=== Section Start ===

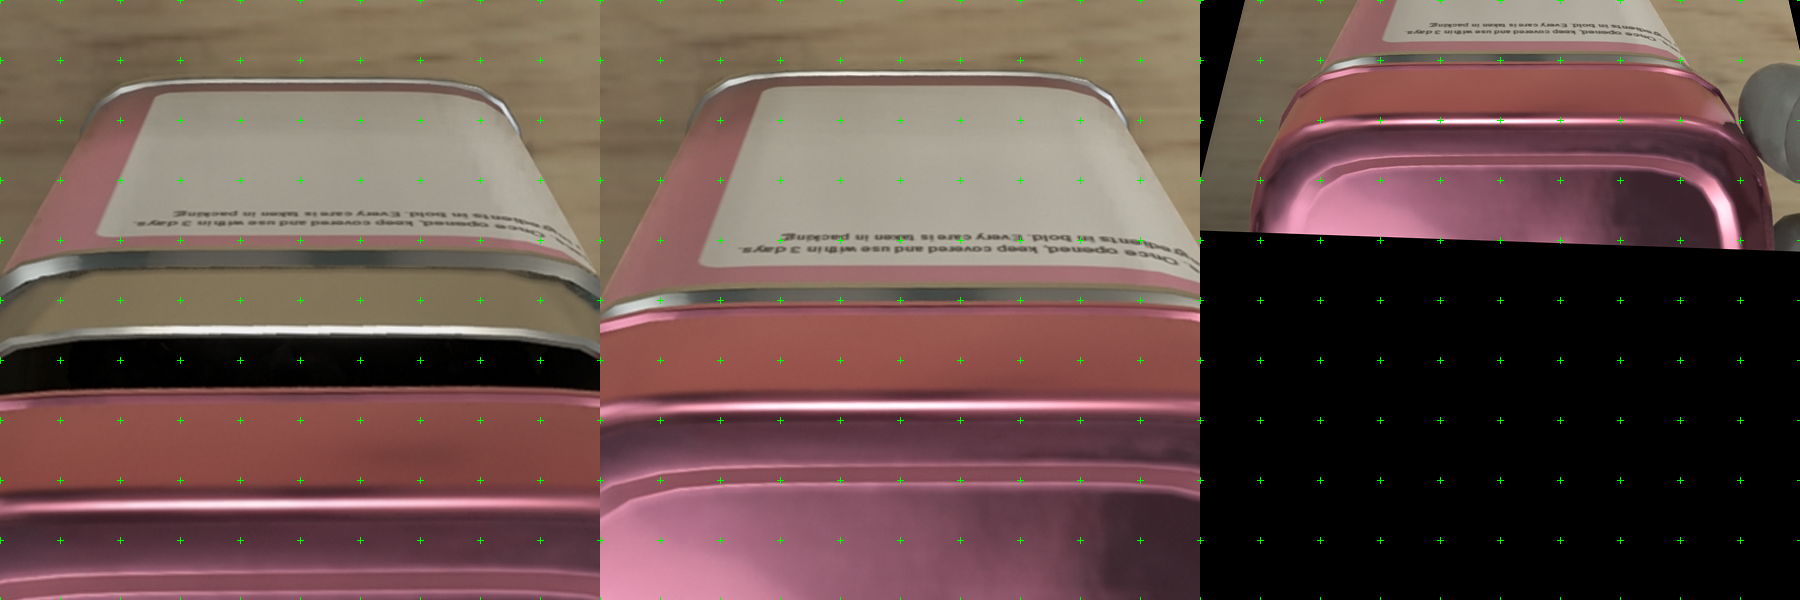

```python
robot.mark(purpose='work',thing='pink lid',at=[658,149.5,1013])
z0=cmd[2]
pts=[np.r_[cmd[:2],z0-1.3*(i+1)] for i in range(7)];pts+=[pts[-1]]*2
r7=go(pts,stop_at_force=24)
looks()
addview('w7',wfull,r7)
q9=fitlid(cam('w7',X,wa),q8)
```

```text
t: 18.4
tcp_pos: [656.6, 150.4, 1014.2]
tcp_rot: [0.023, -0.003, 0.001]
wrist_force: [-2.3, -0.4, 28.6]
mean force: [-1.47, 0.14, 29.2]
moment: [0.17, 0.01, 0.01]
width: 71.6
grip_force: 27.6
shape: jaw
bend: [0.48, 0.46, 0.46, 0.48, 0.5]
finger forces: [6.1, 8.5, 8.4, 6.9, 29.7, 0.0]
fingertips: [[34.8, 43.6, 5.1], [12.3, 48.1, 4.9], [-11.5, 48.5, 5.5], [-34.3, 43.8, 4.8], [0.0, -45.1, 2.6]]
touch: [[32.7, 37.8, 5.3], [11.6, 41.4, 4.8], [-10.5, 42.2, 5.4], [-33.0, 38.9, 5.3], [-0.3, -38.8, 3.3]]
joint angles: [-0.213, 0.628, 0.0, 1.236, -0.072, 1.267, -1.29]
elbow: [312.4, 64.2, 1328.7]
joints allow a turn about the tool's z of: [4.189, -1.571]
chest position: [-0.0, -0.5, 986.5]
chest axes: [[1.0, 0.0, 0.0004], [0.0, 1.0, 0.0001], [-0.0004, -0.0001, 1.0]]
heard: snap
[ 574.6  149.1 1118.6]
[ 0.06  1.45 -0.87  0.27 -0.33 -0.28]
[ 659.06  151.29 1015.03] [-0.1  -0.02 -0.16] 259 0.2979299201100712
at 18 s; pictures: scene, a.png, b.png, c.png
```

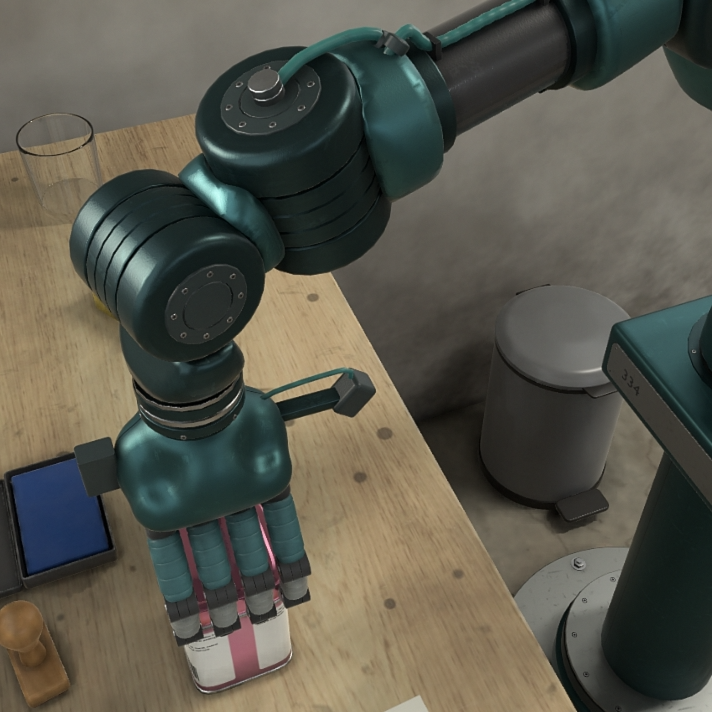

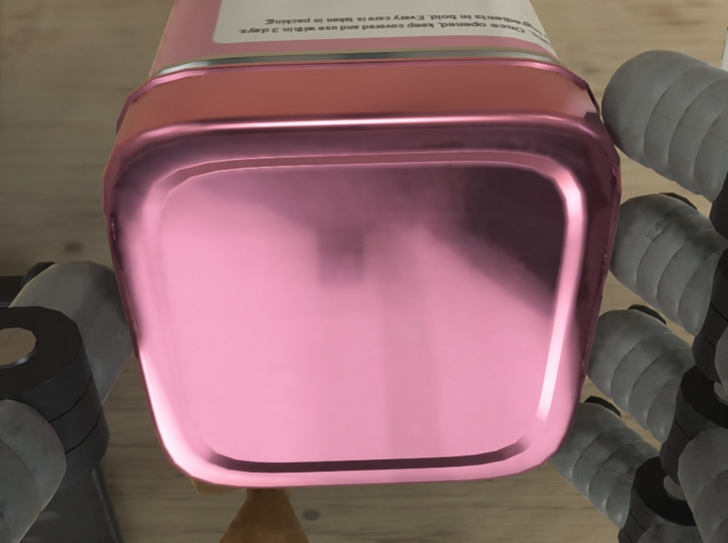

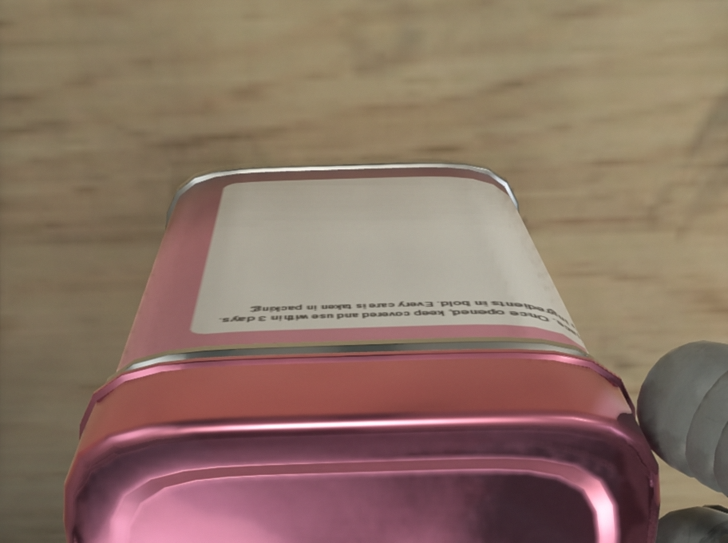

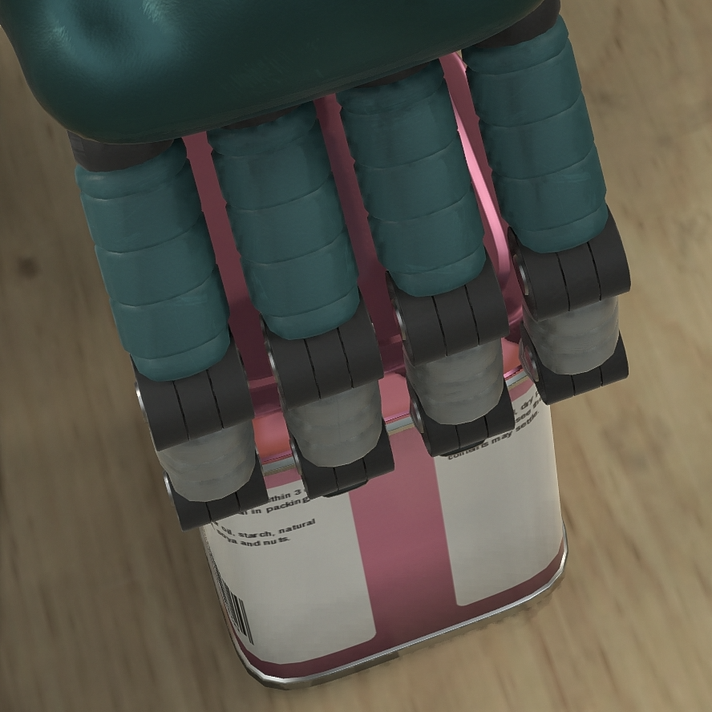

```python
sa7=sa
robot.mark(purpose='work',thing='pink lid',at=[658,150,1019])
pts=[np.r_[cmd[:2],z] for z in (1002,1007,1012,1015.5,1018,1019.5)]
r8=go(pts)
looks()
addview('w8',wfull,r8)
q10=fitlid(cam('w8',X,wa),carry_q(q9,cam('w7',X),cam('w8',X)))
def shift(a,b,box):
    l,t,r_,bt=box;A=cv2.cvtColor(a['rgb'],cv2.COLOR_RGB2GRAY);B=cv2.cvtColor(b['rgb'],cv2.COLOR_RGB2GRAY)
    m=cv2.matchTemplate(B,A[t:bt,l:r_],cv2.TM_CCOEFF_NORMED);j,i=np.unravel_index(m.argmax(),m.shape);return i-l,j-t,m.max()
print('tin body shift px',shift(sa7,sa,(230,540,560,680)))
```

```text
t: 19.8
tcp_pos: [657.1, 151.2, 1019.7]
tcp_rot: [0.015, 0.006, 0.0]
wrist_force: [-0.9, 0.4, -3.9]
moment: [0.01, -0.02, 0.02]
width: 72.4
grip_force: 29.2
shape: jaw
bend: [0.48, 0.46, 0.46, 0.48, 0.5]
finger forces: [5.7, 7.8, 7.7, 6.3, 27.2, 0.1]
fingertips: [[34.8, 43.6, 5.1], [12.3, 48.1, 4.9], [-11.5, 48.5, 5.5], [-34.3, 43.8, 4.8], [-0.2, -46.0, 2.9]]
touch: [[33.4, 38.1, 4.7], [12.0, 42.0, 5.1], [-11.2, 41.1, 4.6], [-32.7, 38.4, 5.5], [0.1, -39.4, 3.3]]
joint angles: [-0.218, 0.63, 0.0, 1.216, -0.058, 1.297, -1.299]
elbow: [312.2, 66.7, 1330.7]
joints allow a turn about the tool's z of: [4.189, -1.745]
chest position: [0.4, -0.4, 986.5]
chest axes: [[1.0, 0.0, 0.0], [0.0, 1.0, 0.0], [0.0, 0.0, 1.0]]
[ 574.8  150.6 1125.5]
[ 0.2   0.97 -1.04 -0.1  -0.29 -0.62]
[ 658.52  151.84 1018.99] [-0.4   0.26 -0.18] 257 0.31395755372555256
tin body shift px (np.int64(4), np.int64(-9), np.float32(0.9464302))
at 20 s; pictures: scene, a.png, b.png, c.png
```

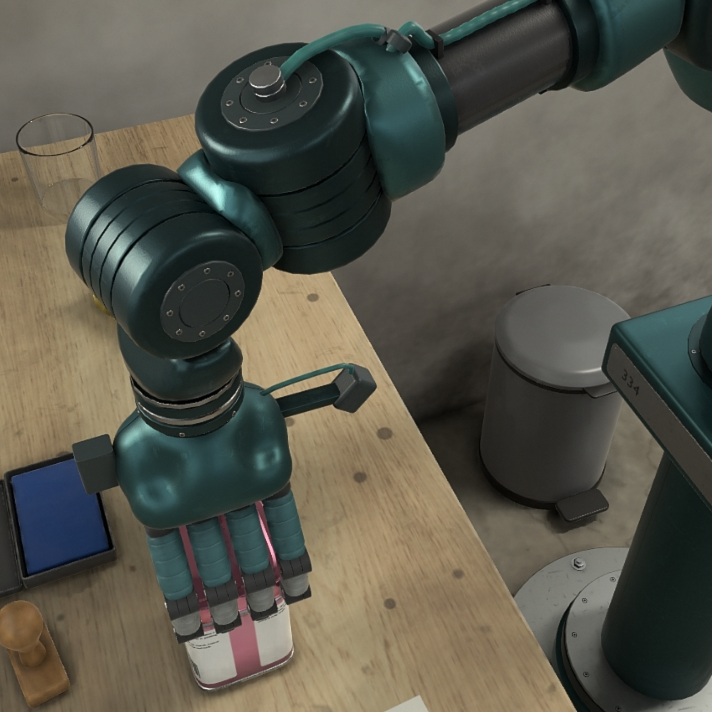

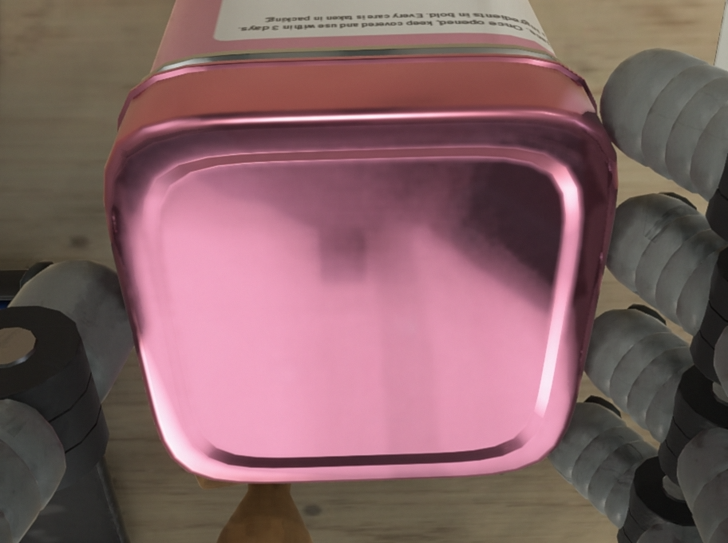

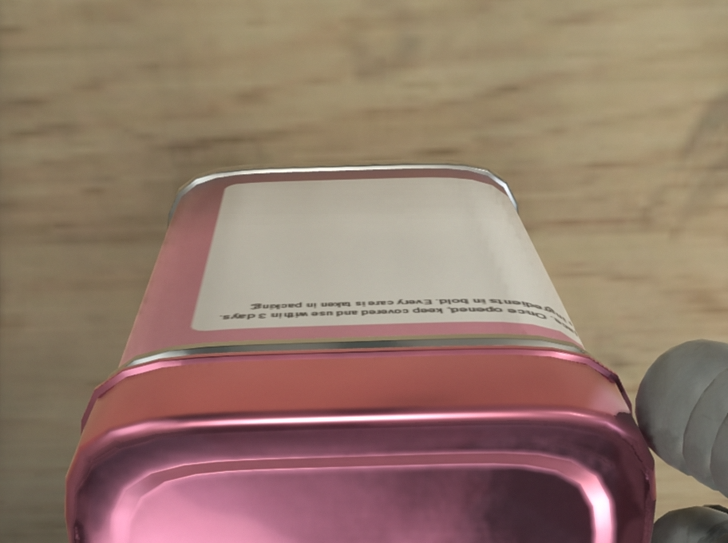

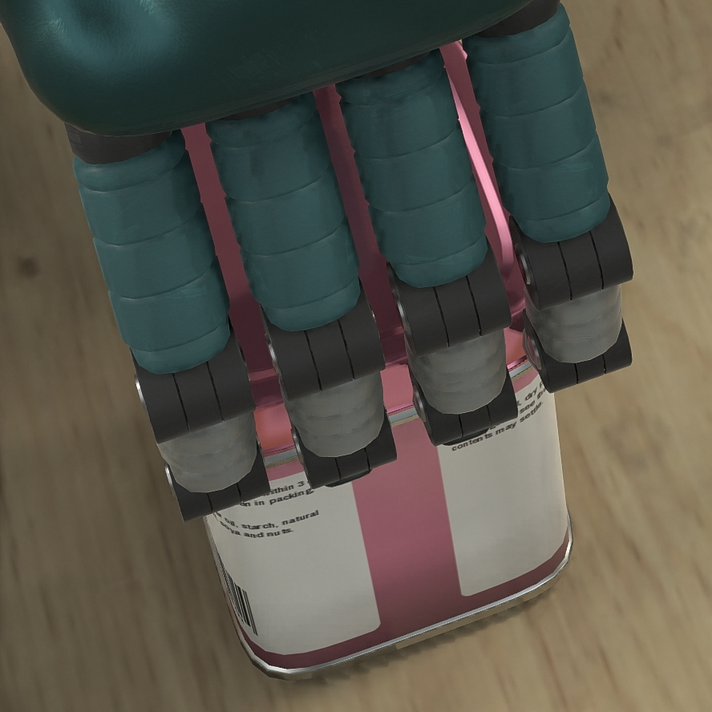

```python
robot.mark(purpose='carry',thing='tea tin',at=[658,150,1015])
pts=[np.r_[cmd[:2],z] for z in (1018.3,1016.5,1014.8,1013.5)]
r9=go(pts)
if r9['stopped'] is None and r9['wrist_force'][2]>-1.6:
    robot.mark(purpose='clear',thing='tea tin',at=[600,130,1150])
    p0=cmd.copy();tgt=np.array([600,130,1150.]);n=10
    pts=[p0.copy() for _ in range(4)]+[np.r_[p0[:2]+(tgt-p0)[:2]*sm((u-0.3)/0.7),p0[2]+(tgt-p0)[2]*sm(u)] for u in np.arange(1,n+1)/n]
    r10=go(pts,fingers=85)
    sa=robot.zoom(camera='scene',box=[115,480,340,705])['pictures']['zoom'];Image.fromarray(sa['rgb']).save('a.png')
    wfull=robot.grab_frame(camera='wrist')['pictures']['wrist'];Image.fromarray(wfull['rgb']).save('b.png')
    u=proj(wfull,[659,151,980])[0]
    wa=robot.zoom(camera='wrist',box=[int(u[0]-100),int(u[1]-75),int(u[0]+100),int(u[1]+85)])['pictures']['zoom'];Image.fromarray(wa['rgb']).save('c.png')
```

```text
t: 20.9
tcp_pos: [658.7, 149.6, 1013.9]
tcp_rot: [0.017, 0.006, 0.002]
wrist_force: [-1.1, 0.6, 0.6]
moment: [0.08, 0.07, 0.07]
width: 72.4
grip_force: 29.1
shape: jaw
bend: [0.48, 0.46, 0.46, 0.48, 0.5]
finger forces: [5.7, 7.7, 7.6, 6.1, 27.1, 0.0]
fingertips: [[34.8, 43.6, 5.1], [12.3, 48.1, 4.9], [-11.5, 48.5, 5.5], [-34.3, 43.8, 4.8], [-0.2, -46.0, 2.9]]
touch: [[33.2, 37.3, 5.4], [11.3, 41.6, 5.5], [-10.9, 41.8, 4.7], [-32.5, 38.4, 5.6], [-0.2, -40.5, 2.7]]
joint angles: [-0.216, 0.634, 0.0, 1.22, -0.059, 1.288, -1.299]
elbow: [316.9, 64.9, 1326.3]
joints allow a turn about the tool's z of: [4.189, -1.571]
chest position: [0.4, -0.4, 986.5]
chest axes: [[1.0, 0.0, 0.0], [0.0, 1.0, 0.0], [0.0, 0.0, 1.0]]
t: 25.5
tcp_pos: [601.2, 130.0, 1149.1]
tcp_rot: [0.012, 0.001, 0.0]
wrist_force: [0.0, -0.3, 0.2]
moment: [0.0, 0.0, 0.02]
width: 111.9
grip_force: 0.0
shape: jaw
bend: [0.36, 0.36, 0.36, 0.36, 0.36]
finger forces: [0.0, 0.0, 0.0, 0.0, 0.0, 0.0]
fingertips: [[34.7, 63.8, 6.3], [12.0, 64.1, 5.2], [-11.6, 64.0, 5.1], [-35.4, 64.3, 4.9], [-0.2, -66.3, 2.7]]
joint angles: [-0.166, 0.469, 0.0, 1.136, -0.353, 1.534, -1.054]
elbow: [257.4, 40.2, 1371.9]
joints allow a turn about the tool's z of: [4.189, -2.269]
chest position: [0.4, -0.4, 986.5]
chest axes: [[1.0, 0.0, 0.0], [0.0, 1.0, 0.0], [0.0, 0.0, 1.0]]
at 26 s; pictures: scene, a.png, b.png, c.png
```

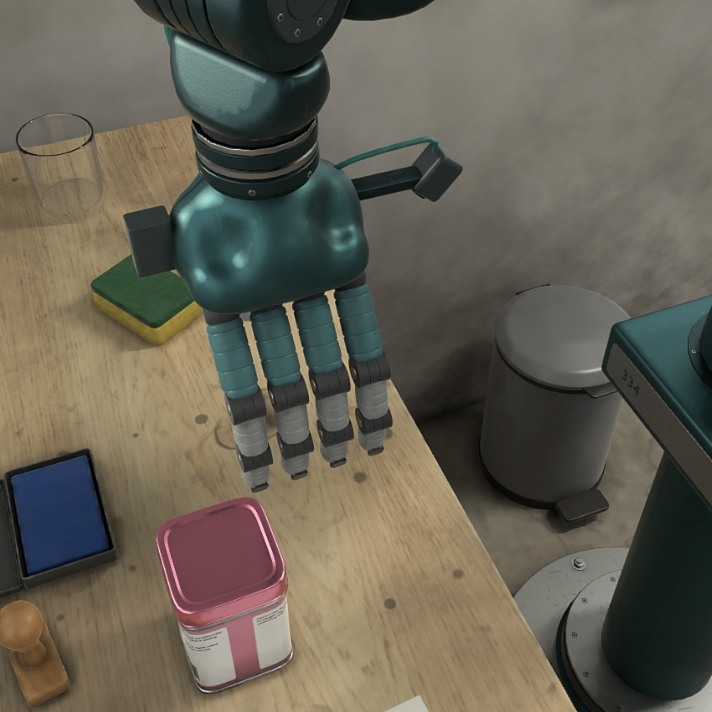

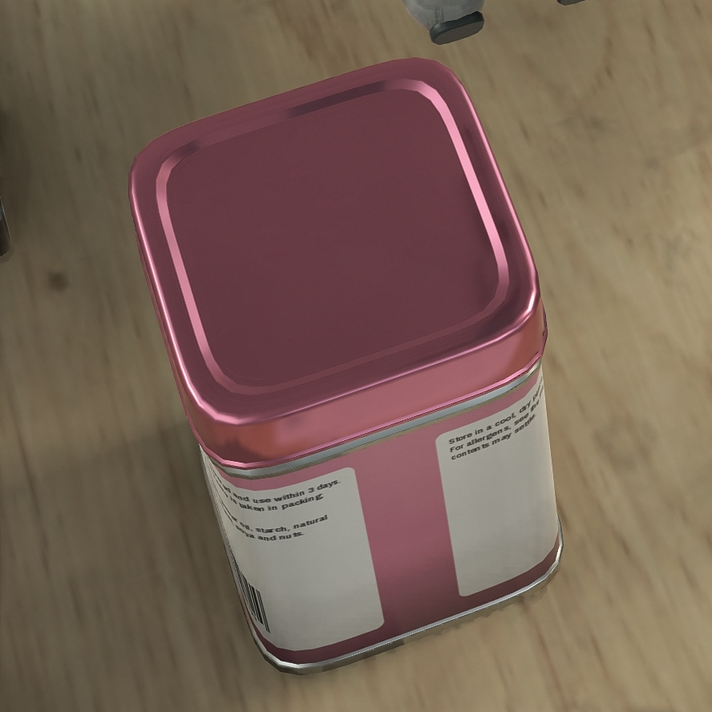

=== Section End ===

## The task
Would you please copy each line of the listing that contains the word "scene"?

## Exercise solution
at 18 s; pictures: scene, a.png, b.png, c.png
at 20 s; pictures: scene, a.png, b.png, c.png
    sa=robot.zoom(camera='scene',box=[115,480,340,705])['pictures']['zoom'];Image.fromarray(sa['rgb']).save('a.png')
at 26 s; pictures: scene, a.png, b.png, c.png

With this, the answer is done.